The FDA has ordered a halt to all manufacturing and distribution of unapproved suppository drugs containing trimethobenzamide hydrochloride.

According to the FDA, "drugs containing trimethobenzamide in suppository form lack evidence of effectiveness." The suppositories have been sold under various brand names, including Tigan, Tebamide, T-Gen, Trimazide and Trimethobenz. The drugs, which are used to treat nausea and vomiting in both adults and children, may not be shipped after May 9. Companies wanting to market suppository products that contain trimethobenzamide must submit a new drug application for approval from the FDA.

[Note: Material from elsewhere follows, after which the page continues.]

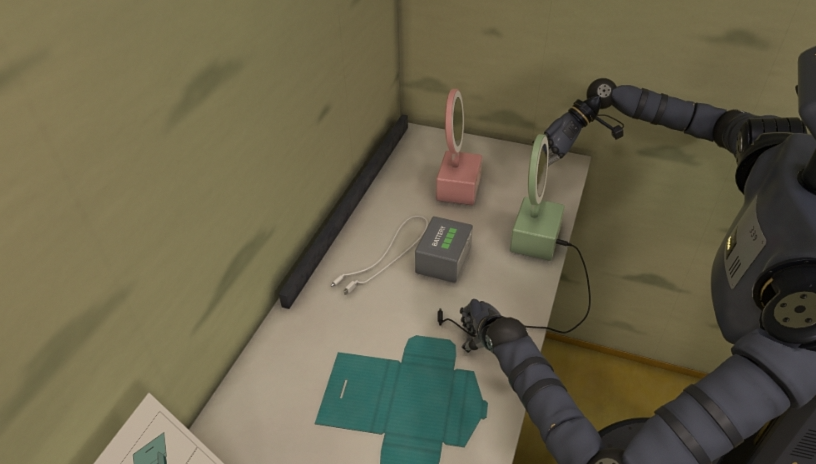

The decision was made under the Drug Efficacy Study Implementation, or DESI, program, a 1962 amendment to the Federal Food, Drug and Cosmetic Act that required that drugs be shown to be effective as well as safe. Using the DESI, the FDA evaluated thousands of drug products previously approved only on the basis of being safe to use. One of those products was Tigan, which later failed to pass efficacy tests. DESI findings apply to all unapproved products "identical, related or similar" to the DESI-tested drug, so all unapproved trimethobenzamide hydrochloride suppositories have been pulled from the market.

Several oral capsules and injectable products containing trimethobenzamide have been approved by the FDA. Those products are not affected by this order. In addition, the FDA says that numerous alternative products in various formulations have been approved to treat nausea and vomiting and are available on the market. Patients are encouraged to contact their physicians or other health professionals with questions about the FDA action.